Niedawno na Ducati wsiadł inny, szybki Włoch, Andrea Dovizioso. I co? To samo! Dovi wypunktował dokładnie te same problemy, na które Vale skarżył się przez dwa lata. Już po pierwszym teście na maszynie GP12, Andrea przyznał, że Ducati musi popracować nad przednim zawieszeniem, podsterownością, sposobem wchodzenia w zakręty i właściwościami silnika…
Ta sytuacja nie podoba się nikomu, a szczególnie hardcore’owym fanom marki, jakim na przykład jest Alex Garcia.
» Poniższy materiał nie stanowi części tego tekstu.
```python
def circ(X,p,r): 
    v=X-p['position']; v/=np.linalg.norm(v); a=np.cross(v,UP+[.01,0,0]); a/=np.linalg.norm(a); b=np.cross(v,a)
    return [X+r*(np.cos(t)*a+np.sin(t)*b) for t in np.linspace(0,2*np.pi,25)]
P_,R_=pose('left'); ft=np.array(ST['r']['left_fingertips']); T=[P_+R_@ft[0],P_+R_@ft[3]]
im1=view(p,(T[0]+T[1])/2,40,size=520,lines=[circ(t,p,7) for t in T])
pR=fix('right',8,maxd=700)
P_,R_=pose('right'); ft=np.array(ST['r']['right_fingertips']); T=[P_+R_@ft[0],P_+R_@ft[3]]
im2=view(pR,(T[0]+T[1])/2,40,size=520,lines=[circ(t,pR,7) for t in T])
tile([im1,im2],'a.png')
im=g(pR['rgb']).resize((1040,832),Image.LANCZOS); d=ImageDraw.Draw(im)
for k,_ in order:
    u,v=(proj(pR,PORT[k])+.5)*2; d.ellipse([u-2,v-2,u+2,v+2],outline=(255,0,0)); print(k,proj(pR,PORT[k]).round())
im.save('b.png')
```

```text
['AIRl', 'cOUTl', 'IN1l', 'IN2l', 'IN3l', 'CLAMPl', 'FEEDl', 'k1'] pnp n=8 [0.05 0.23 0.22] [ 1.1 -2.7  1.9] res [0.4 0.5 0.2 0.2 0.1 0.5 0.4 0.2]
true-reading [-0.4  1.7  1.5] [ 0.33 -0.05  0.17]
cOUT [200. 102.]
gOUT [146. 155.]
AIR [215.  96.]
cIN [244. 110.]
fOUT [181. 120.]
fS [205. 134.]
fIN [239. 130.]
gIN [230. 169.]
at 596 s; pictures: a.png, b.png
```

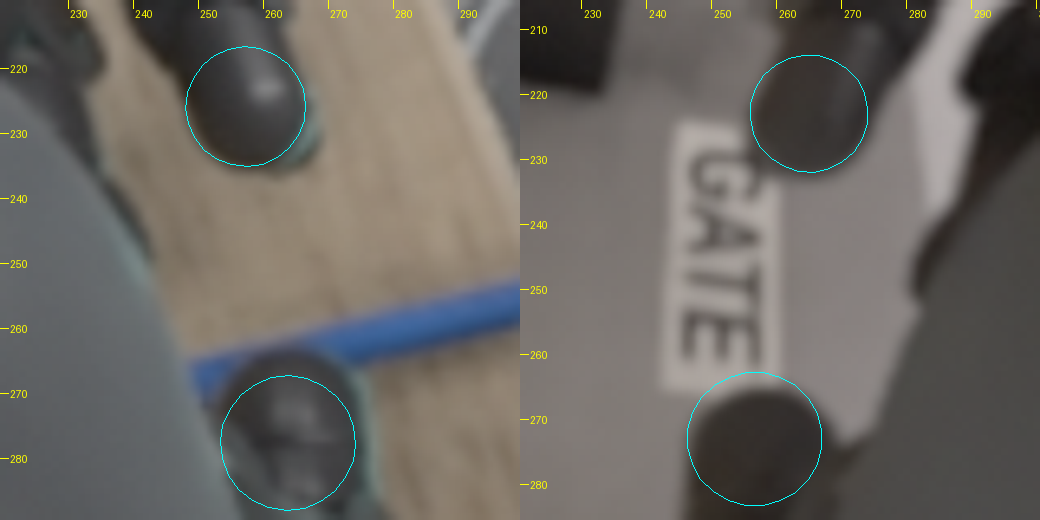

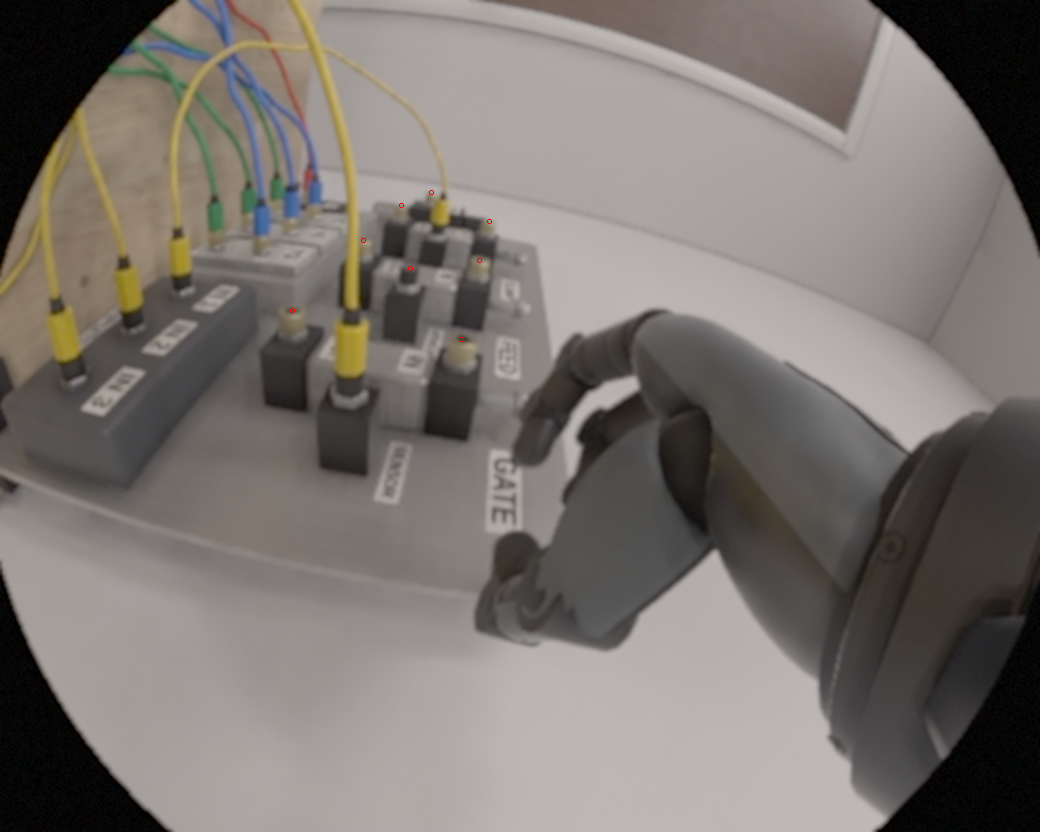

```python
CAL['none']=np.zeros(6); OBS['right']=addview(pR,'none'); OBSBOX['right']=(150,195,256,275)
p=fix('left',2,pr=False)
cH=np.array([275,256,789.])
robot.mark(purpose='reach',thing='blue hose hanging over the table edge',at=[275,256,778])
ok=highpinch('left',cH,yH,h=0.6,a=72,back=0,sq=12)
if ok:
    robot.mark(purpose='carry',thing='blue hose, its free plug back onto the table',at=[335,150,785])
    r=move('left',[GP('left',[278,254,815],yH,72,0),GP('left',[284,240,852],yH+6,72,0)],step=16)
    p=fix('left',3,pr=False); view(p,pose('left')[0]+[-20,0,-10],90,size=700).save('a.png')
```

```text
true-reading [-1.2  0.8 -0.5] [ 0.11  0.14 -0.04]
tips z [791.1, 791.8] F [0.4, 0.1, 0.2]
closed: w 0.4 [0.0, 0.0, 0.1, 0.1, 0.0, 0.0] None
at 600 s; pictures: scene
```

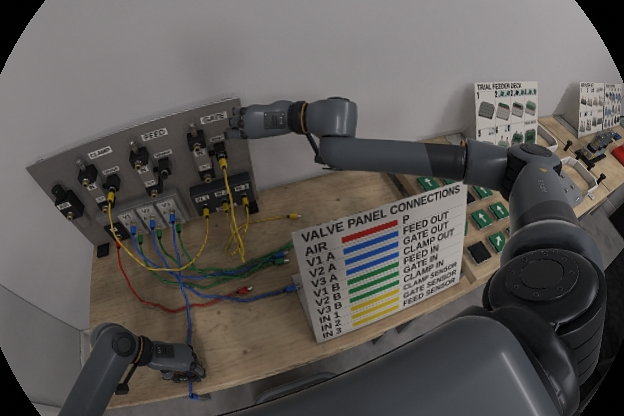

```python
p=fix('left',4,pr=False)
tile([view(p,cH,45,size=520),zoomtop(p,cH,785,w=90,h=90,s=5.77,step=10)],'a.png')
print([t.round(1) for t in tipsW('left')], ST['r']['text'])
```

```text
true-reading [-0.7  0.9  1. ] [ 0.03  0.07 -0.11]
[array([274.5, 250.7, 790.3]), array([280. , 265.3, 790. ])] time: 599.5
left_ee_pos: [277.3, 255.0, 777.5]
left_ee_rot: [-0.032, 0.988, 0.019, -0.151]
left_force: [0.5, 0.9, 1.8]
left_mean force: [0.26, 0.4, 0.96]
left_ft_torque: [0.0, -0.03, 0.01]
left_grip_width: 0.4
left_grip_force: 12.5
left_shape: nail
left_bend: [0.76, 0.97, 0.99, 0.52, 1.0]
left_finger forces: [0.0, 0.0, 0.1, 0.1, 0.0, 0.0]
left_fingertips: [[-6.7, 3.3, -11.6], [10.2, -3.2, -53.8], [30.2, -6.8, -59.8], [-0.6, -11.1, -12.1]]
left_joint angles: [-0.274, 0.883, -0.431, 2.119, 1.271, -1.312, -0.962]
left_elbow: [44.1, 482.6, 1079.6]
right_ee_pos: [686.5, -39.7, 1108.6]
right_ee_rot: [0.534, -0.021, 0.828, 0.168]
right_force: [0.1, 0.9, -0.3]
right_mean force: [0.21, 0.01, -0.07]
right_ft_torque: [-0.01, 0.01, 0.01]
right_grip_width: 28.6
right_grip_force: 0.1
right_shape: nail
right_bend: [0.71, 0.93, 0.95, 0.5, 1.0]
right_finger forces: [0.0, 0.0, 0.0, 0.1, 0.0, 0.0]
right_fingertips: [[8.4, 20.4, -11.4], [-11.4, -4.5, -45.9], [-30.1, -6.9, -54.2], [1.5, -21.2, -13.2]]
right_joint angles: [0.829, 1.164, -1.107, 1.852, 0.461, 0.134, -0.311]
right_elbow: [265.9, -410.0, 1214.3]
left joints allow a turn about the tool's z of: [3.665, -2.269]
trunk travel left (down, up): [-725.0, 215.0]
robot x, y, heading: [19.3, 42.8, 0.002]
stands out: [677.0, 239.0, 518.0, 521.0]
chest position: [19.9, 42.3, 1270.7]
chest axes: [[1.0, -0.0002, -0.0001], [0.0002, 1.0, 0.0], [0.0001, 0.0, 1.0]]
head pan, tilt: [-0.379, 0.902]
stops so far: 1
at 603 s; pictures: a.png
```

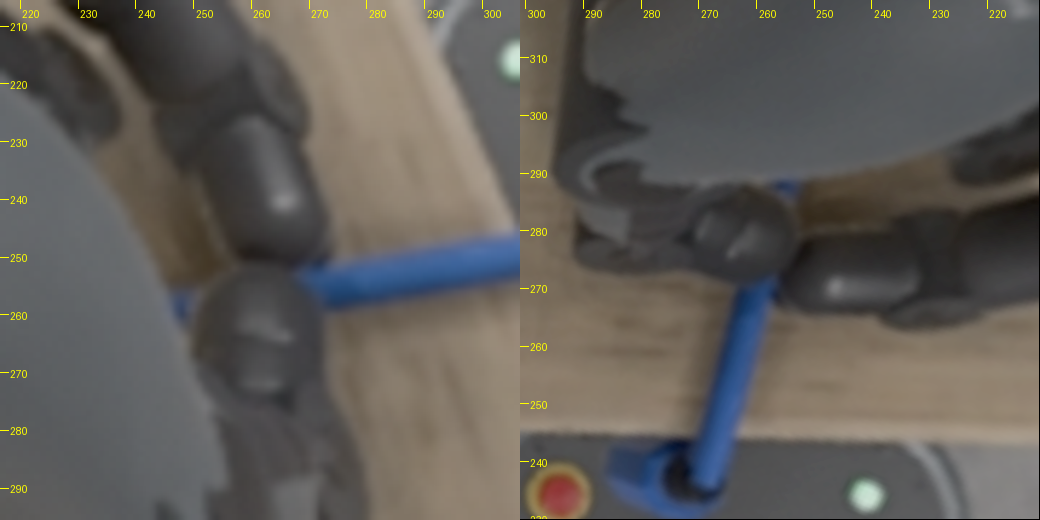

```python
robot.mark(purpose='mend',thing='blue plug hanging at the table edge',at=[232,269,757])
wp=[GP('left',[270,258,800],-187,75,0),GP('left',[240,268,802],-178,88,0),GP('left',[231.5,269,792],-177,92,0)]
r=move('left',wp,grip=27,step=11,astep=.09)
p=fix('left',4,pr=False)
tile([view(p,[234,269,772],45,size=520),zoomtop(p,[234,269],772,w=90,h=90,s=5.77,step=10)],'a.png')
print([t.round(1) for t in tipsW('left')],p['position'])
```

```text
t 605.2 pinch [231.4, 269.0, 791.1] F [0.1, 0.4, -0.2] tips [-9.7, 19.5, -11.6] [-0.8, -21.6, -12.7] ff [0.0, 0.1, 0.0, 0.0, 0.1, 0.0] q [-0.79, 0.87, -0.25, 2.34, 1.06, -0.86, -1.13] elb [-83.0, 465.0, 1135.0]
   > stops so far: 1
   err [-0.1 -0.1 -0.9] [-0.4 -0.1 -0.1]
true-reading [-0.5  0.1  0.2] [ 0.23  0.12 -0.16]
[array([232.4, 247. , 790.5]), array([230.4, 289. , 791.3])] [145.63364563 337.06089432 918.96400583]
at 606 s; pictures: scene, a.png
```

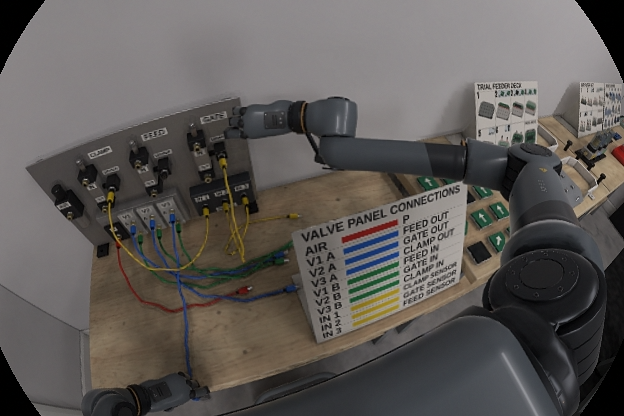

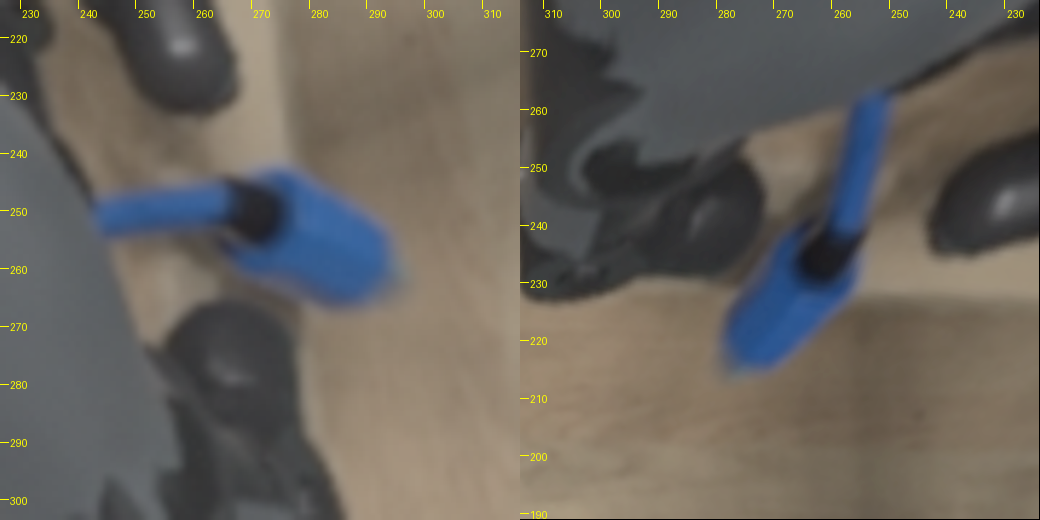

Facet tak bardzo się zdenerwował, że napisał internetową petycję do Ducati, w której daje Bolończykom dwie opcje – powrót do korzeni albo porzucenie MotoGP:
Do: Ducati Motor Holding S.p.A, Ducati Corse & VAG group
Ścigajcie się prawdziwymi Ducati lub opuśćcie MotoGP.
Z wyrazami szacunku,
[Twoje imię]Prosimy odpowiedzialnych członków naszej ukochanej marki o zaprzestanie wstydu i irytacji swoich fanów. Rozumiemy, że Ducati jest wygrywającą i innowacyjną marką, która zdobyła wybitną pozycję w historii wyścigów motocyklowych dzięki połączeniu lojalności swojej tradycji oraz ciągłym innowacjom. Droga, którą Ducati wybrało 3 lata temu, prowadząca do głównego nurtu i porzucenia swojej odmienności, skutkowała nie tylko dramatycznymi wynikami sportowymi i pogorszeniem wizerunku marki, ale przyniosła również ogromny wstyd i żal swoim lojalnym klientom oraz fanom. Błagamy Ducati żeby zrobiło obrót o 360 stopni [naprawdę? – przyp. red.] wracając do karbonowej lub kratownicowej ramy albo żeby wycofało się z MotoGP, koncentrując się na mistrzostwach WSBK. Forza Ducati!!!
Zobacz też: Sensacja w MotoGP! Honda ma jednak podobny silnik jak Ducati Desmosedici!
Paolo Ciabatti potwierdził w wywiadzie dla motociclismo.it, że Ducati pracuje nad podwoziem, elektroniką i silnikiem oraz ma nadzieję dostarczyć nowe rozwiązania tak szybko, jak to możliwe. Andrea Iannone i Michele Pirro testowali już nowe części podwozia i elektronikę w miniony weekend. Ducati ma zamiar walczyć o podium jeszcze przed końcem tego sezonu, ale jeżeli to zapewnienie Wam nie wystarcza, zawsze możecie podpisać się pod powyższą petycją. Na obecną chwilę wstawiły się 223 osoby, a do wysłania petycji potrzeba 500. Podpisujecie?